Small Nucleic Acid Drug Developer
Recently, ASOcura (hereinafter referred to as "ASOcura" or "the Company") has completed a pre-A round of financing of 20 million yuan. This round of financing was exclusively invested by HeRui Venture Capital. The funds will be used for new product development, clinical trials, and registration applications.
ASOcura, established on April 1, 2017, is located in Suzhou Industrial Park. The company is the first in China to target RNA splicing and RNA editing for the development of antisense oligonucleotide (ASO) drugs and owns several of the latest international ASO technologies. The company has multiple projects underway, with significant progress already made in drug development for diseases such as DMD (Duchenne Muscular Dystrophy) and SCA3 (Spinocerebellar Ataxia Type 3). The founder of the company, Dr. Yimin Hua, is a world-leading scientist in the field of ASO drugs and one of the principal inventors of Nusinersen (marketed as Spinraza), the most globally sold small nucleic acid drug. Building on existing technologies, the company has optimized and upgraded its platform, pioneering new-generation ASO-based drug development technologies including 5D-ASO, which intervenes in RNA splicing, and ANISPR, a novel ASO that induces RNA editing.
ASO Technology Has Great Potential in Treating Rare Diseases
In 2020, impacted by the COVID-19 pandemic, nucleic acid-based biopharmaceutical technologies, represented by mRNA vaccines, developed rapidly. Small nucleic acid drugs also gradually expanded in scale globally. According to relevant materials, the global ASO drug market is expected to reach 64.64 billion US dollars by 2030. ASO, as the most mature technological route among small nucleic acid drugs, represents one of the development directions of RNA-targeted drugs.

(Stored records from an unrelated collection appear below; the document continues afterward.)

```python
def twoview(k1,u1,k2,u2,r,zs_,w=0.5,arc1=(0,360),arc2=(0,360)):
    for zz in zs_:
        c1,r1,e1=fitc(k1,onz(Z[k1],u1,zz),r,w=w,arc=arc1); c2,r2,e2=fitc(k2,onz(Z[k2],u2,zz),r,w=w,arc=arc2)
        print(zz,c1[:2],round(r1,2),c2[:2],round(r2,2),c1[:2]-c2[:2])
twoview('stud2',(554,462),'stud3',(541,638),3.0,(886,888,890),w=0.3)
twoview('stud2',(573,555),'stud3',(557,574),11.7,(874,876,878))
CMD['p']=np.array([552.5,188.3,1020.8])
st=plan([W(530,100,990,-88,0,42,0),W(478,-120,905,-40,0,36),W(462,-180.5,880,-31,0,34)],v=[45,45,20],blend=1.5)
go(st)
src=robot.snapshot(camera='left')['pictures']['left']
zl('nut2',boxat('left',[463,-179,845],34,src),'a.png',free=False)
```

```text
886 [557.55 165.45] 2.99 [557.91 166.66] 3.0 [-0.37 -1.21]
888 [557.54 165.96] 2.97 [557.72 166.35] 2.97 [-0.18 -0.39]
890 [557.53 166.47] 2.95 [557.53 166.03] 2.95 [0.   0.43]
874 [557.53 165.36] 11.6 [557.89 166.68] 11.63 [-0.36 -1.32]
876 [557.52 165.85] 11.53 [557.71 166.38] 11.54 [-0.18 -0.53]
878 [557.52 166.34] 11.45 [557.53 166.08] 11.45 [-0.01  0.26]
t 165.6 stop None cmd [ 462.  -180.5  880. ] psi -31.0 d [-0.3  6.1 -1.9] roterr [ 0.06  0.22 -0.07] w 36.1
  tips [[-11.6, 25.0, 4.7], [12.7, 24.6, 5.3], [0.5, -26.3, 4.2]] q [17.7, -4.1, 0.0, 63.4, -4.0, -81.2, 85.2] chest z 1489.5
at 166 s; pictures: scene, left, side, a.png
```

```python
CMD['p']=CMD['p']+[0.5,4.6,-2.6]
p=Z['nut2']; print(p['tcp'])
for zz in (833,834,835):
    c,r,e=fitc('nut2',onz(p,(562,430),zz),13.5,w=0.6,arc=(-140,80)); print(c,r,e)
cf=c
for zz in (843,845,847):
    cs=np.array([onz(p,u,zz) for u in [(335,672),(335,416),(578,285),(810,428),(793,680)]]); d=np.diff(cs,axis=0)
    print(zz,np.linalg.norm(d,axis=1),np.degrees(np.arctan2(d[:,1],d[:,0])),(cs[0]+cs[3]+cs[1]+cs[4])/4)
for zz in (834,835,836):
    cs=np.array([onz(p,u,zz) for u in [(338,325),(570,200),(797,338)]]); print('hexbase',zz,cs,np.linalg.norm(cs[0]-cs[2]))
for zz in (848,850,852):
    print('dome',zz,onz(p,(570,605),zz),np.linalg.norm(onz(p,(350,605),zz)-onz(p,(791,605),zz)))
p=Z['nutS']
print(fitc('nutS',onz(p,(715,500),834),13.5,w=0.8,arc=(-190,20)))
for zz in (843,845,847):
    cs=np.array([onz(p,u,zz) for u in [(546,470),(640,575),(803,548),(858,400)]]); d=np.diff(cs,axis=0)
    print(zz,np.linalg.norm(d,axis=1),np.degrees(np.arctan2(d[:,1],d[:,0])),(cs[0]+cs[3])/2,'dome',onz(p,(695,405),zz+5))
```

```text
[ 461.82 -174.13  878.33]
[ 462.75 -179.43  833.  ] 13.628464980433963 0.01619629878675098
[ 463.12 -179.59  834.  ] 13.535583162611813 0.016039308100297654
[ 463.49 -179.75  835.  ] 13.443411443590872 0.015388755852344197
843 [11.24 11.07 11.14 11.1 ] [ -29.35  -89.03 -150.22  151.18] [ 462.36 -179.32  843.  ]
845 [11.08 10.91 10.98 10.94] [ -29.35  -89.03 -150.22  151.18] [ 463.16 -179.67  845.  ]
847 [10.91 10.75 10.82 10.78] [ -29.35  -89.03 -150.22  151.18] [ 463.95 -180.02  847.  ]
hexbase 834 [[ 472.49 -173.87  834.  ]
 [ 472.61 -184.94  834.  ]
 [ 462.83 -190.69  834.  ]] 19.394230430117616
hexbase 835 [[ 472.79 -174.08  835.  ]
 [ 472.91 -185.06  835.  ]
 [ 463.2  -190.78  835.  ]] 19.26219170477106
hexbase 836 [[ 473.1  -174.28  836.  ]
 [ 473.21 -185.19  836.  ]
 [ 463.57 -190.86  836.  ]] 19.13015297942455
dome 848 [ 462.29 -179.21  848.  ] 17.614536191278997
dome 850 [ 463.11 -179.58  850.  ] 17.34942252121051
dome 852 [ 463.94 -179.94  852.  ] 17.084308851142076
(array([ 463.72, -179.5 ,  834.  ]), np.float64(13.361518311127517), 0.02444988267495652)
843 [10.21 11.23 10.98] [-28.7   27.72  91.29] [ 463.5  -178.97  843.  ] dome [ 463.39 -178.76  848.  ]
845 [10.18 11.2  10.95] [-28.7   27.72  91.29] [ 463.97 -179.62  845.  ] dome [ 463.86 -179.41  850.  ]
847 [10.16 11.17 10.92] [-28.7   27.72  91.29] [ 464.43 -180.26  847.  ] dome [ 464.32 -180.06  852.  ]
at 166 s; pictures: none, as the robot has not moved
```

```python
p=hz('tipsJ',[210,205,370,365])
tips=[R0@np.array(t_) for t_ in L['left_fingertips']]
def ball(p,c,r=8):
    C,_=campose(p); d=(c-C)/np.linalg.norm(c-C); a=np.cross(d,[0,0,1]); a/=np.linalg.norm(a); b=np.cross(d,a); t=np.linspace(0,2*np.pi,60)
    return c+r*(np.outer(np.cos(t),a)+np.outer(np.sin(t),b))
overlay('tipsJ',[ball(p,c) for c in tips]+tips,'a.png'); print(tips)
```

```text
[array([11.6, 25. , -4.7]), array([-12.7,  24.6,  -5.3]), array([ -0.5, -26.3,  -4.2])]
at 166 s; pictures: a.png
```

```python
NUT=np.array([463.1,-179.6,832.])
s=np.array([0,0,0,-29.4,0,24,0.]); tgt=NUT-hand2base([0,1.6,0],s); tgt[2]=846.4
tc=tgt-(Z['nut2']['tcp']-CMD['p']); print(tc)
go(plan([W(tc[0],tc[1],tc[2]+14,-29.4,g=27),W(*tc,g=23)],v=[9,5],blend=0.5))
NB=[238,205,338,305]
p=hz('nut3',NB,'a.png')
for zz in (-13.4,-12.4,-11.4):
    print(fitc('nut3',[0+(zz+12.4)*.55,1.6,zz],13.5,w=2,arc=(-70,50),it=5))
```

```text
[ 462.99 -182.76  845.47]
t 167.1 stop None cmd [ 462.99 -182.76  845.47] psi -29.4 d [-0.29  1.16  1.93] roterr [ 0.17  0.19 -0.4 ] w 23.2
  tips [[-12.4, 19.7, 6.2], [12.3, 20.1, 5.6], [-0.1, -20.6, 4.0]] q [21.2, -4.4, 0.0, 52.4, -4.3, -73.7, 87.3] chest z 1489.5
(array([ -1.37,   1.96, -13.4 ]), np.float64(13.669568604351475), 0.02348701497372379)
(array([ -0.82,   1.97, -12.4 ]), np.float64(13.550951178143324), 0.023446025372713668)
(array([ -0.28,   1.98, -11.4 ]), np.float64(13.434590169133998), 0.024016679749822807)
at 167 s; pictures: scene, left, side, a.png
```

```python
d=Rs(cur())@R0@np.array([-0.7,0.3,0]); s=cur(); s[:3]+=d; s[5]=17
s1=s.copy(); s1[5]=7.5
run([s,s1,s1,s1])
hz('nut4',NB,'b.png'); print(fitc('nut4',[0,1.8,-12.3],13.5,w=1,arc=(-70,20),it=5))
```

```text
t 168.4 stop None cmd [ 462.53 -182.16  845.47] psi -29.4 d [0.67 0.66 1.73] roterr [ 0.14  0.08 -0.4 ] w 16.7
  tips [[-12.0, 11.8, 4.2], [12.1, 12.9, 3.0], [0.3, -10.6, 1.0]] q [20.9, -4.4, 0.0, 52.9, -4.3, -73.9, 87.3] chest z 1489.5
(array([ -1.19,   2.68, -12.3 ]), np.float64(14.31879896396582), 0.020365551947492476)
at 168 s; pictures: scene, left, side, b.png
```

Effective delivery of oligonucleotide therapies to various tissues remains a major challenge. Oligonucleotides are generally large, hydrophilic poly-anions (single-stranded ASOs are approximately 4–10 kDa, double-stranded siRNAs are about 14 kDa), which means they do not easily pass through the plasma membrane. So far, almost all approved nucleic acid drugs on the market have focused on local administration (e.g., eyes) or delivery to the liver, while the first blockbuster nucleic acid drug, nusinersen, is delivered to the spinal cord via lumbar puncture. Professor Yimin Hua, founder of ASOcura, is the inventor of the splicing-switching ASO technology that promotes the inclusion of SMN2 exon 7, and was a key scientist in the preclinical development of nusinersen. In SMA patients, mutations in the SMN1 gene prevent it from expressing SMN protein. Fortunately, humans also have the SMN2 gene, which can produce a small amount of SMN protein. However, under normal circumstances, during the splicing of SMN2 pre-mRNA, exon 7 is excluded (normal SMN1 retains exon 7), resulting in a truncated, non-functional, and unstable protein. Nusinersen ensures that SMN2 mRNA retains exon 7, allowing for the translation of normal SMN protein and achieving therapeutic effects. The company's next-generation technology can enhance ASO efficiency by more than five times, bringing hope to the development of ASO drugs for extrahepatic tissue diseases, especially rare diseases.
The founder is a global leader in ASO drug core technology.
Dr. Huayimin Hua, the founder of the company, obtained his Ph.D. from Sun Yat-sen University in 1998. He went to the United States in 2000 to conduct research on Spinal Muscular Atrophy (SMA). In 2015, he returned to China full-time as a Distinguished Professor and doctoral supervisor at Soochow University. In 2017, he founded ASOcura. Dr. Hua has published over 40 high-standard papers in top international journals such as Nature and Science, with more than 6,000 citations. While working at Cold Spring Harbor Laboratory in the U.S., he invented Spinraza, an antisense nucleic acid drug for treating SMA. The drug was approved by the U.S. FDA on December 23, 2016, launched in China in early 2019, and currently generates annual sales of approximately 2 billion US dollars. Over the years, Nusinersen has saved the lives of thousands of children with SMA worldwide.